Sauf que, comme dit plus haut, Hazlewood a facile quinze ans de plus que ceux qui chantent ses compos et beaucoup plus encore que ceux qui achètent ses disques. Il est de la « vieille école » et tous ces chevelus qui se défoncent en poussant les Marshall sur onze, c’est pas son truc. Il a détesté le flower power et tous les hippies de Frisco, et quand arrivent les Blue Cheer, Vanilla Fudge et consorts, il décide de mettre les voiles, quitter les States, direction la Suède. Sur le chemin, il s’arrête à Londres, croyant que l’Angleterre est tout entière dévouée à Dusty Springfield ou Donovan. Sauf que c’est vers 68-69 le royaume des shows hyper bruyants de Who, que Pink Floyd assourdit et aveugle le public du club UFO, et que Jimmy Page, Jeff Beck et Clapton se tirent la bourre à grands riffs de Gibson.


Et Lee Hazlewood va mettre en chantier un disque totalement suicidaire. Il recrute Shel Talmy pour produire (oui, celui des Who et des Kinks, mais plutôt à cause de « Pictures of Lily » ou « Waterloo sunset » que de « My generation » ou « You really got me ») et un trio d’arrangeurs de cordes et de cuivres, John Arty, Big Jim Sullivan et surtout David Withaker. Et Hazlewood, un des meilleurs auteurs de son temps va sortir une rondelle exclusivement composée de reprises. Et des reprises de chansons dont certaines sont encore plus vieilles que lui et n’ont évidemment strictement rien à voir avec l’air du temps.

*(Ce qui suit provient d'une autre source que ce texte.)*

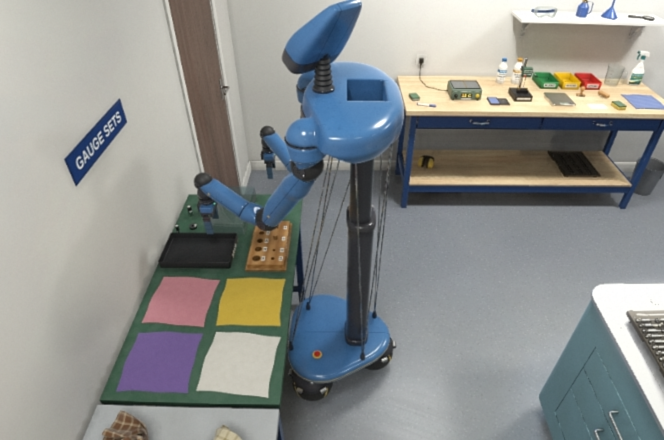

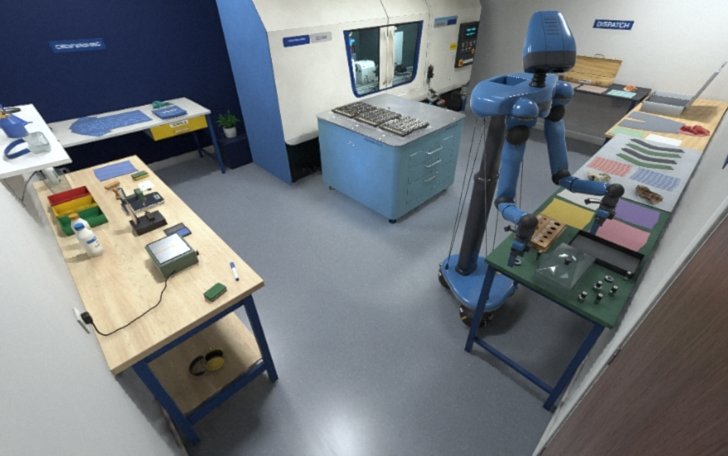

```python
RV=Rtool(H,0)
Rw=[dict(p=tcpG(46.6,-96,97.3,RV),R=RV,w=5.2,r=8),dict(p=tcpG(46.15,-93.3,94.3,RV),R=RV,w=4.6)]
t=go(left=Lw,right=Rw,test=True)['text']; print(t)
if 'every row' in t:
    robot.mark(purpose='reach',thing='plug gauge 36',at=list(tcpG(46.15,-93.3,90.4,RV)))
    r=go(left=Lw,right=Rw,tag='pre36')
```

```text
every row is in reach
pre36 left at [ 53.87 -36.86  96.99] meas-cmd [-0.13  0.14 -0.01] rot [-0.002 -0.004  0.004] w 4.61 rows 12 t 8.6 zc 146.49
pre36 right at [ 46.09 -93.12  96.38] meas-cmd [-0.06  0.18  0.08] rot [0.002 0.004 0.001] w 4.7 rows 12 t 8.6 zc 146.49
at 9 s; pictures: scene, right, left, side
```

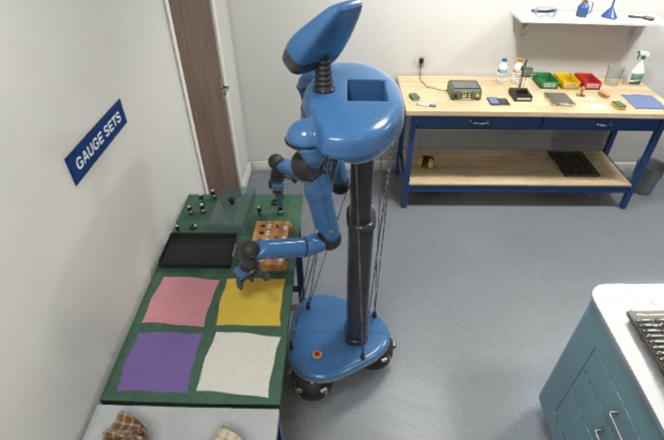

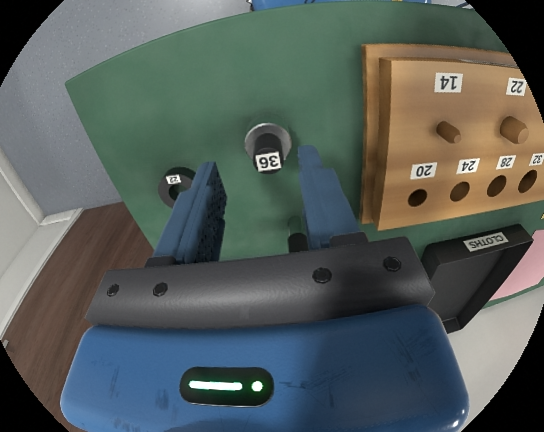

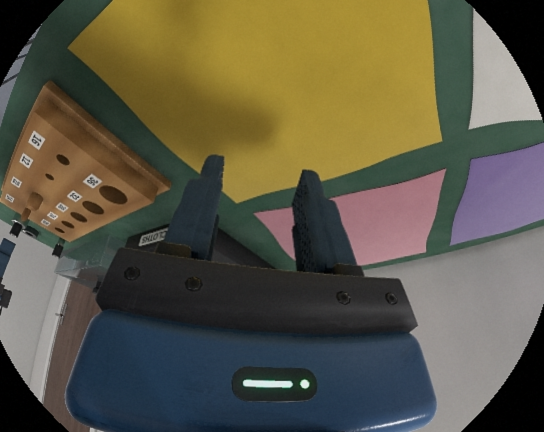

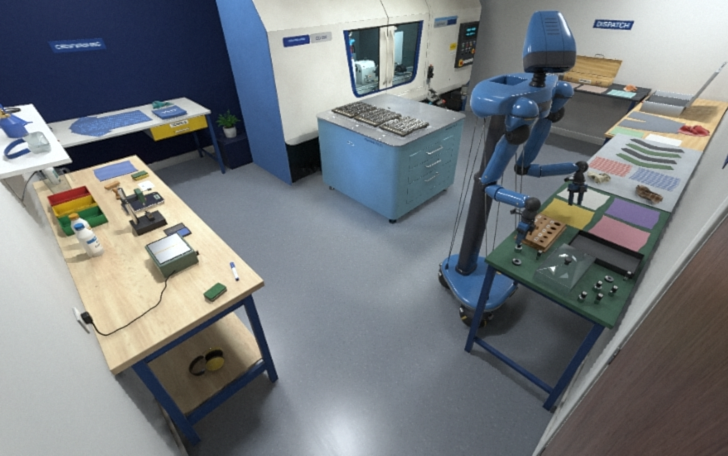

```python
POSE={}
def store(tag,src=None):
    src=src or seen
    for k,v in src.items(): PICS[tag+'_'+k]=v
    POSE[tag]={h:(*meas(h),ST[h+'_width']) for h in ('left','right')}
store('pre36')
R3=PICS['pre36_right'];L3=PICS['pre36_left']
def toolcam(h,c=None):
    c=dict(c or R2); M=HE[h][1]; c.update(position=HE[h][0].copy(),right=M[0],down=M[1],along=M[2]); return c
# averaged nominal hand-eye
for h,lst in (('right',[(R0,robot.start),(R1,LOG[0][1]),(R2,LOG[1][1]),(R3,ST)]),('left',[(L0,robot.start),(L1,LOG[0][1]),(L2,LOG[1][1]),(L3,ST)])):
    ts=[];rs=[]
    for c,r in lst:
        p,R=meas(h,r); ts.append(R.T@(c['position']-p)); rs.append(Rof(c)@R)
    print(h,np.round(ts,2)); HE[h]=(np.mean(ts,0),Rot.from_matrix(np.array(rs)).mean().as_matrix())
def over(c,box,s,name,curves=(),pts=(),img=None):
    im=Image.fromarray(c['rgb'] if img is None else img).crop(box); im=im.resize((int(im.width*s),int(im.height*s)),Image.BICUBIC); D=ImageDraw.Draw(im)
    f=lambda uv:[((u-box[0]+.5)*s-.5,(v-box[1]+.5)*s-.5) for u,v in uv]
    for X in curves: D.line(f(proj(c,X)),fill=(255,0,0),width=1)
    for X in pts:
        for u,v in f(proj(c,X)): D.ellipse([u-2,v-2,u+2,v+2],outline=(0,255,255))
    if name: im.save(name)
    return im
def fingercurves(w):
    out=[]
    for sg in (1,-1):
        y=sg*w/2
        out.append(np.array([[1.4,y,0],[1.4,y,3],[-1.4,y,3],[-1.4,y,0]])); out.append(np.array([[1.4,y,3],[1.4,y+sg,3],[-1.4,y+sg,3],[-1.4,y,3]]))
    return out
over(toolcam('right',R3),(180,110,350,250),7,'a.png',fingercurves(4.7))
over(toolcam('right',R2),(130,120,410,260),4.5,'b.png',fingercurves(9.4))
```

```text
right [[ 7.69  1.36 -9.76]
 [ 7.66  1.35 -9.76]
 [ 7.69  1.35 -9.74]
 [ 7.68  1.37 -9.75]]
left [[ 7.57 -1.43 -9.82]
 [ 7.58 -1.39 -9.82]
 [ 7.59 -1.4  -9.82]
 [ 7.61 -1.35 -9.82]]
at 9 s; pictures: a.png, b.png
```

Parenthèse. J’ai déjà causé quelque part plus haut de Gainsbourg. Et à moins d’être sourd, il faut bien reconnaître qu’il y a des similitudes sonores entre « Forty » et « Melody Nelson ». Mais pas seulement. « Forty », on sait qu’il y a derrière Talmy et Whitaker. « Melody Nelson », on connaît le boulot de Jean-Claude Vannier aux arrangements. Mais pour ces deux disques, le reste du casting est à peu près inconnu (tout juste sur la réédition 2017 de « Forty », Talmy avance-t-il sans en être certain les noms de Clem Cattini, Nicky Hopkins, et encore plus incertain, Jimmy Page). Certains ont lancé l’hypothèse que Gainsbourg, aux grandes oreilles toujours ouvertes sur la sono mondiale, avait embauché les zicos de « Forty » pour « Melody Nelson ». Cinquante ans après les faits, au vu des rares déclarations crédibles des protagonistes potentiels sur le sujet, il semble bien que les sessionmen des deux disques ne sont absolument pas les mêmes. Fin de la parenthèse.

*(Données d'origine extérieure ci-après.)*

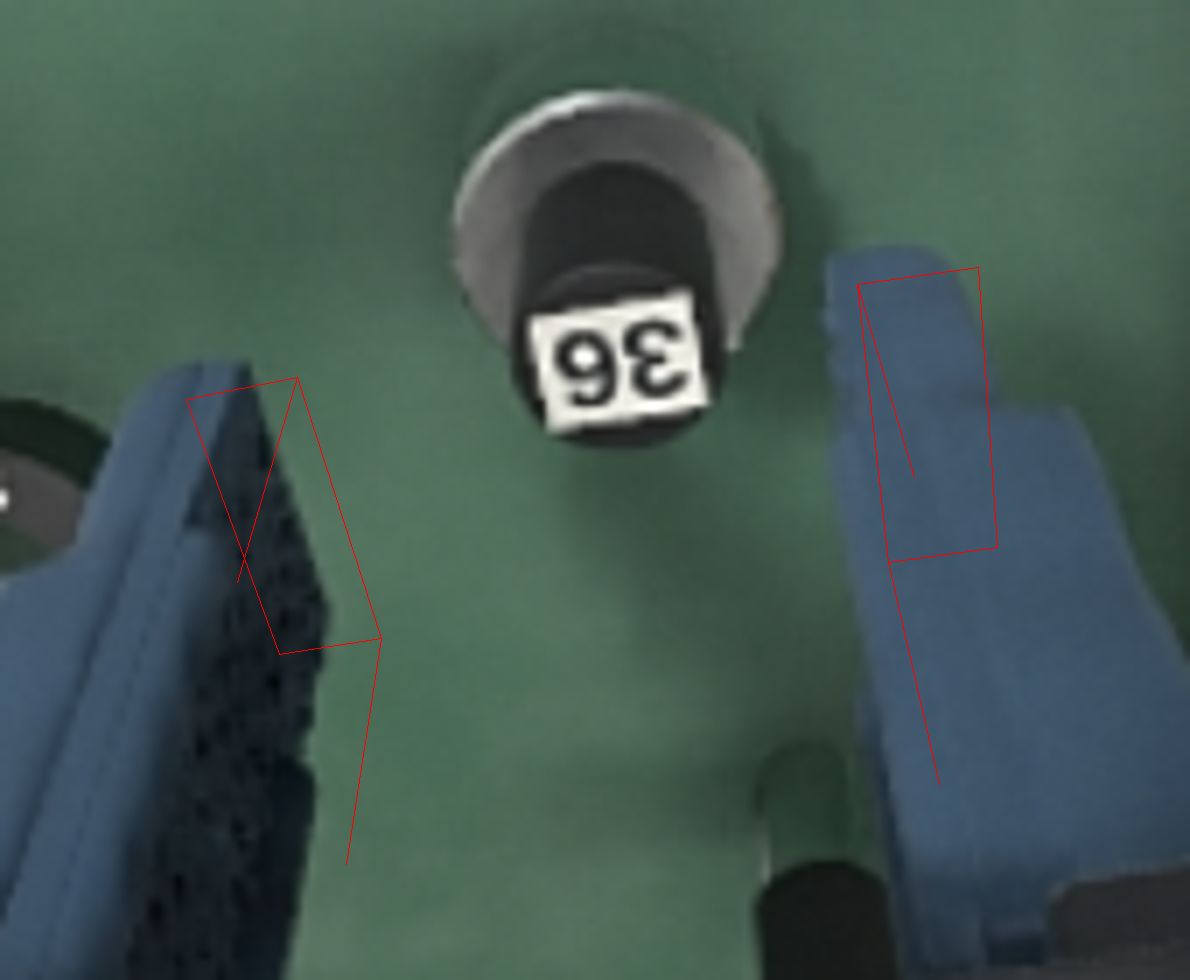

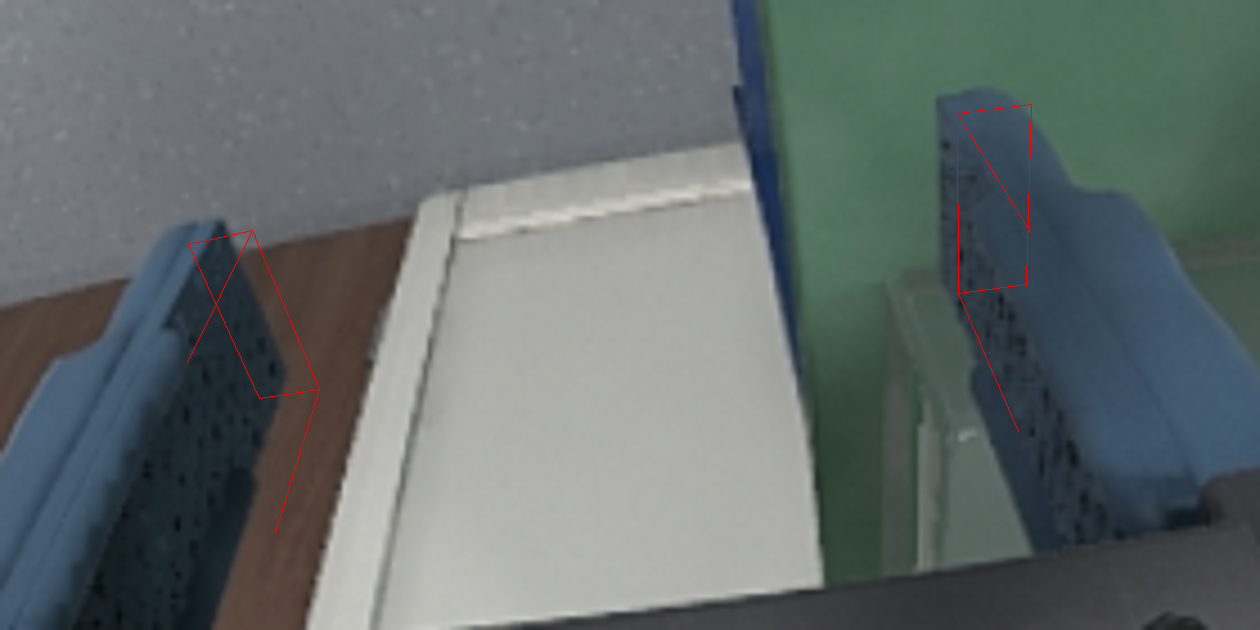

« Forty » donc (on y arrive, on y arrive …). Qui s’ouvre par une reprise de, tiens donc, un titre gravé par Frank Sinatra (« It was a very good year »). On sait que The Voice accompagnait souvent fifille Nancy quand elle était en studio avec Hazlewood, et que ce dernier a quelquefois emboîté le pas au Rat Pack lors des virées nocturnes dans les bars. Mais je suis pas psy, et ne me demandez pas pourquoi ce titre d’entrée … Toujours est-il qu’il pose les bases du reste. Une chanson hors d’âge (ou du temps), totalement désuète et magnifique en même temps, portée par cette voix dans les graves et le miel au milieu des mirifiques arrangements de Withaker.

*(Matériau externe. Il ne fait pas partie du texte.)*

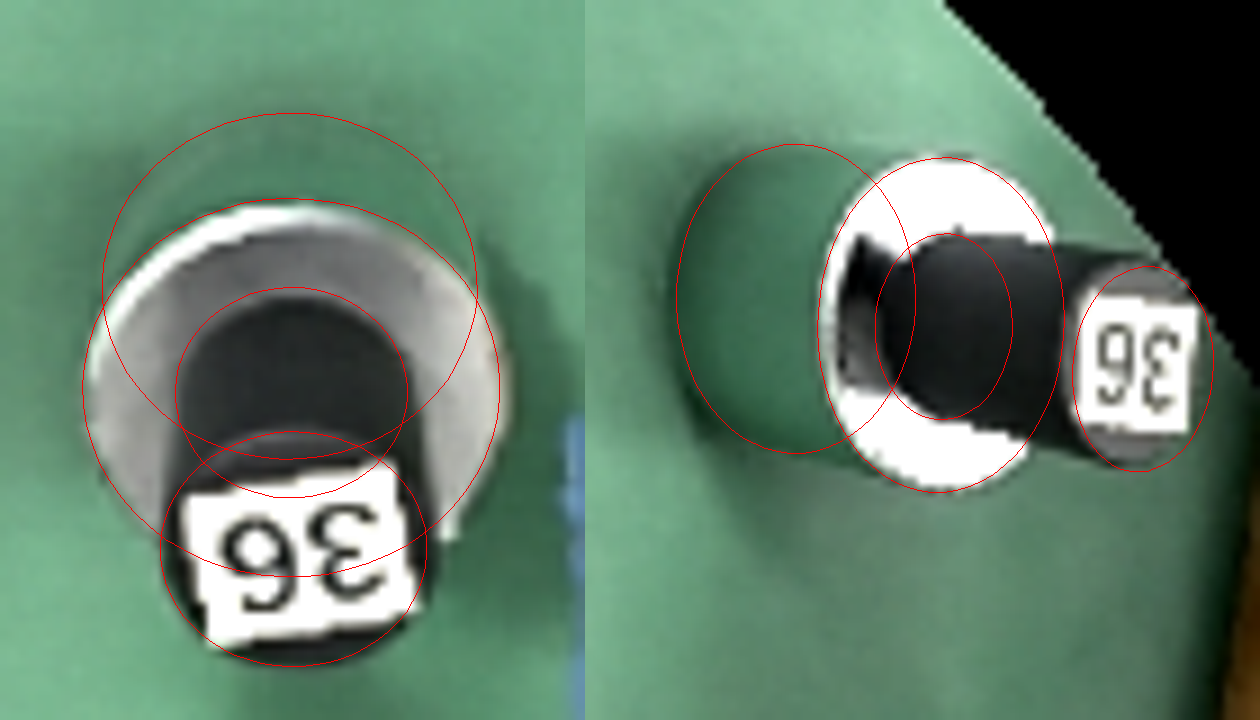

Et les neuf titres qui vont arriver sont du même tonneau. Le suivant, « What’s more I don’t need her » est au moins aussi bon, et avec ces chœurs féminins qui susurrent dans le fond, on est dans les stratosphères sonores visitées parfois par Leonard Cohen. On touche au sublime avec « The night before » (la chanson que le Nick Cave apaisé des dernières années doit rêver de sortir), le spleen du crooner triste réhaussé par une discrète et fabuleuse trompette.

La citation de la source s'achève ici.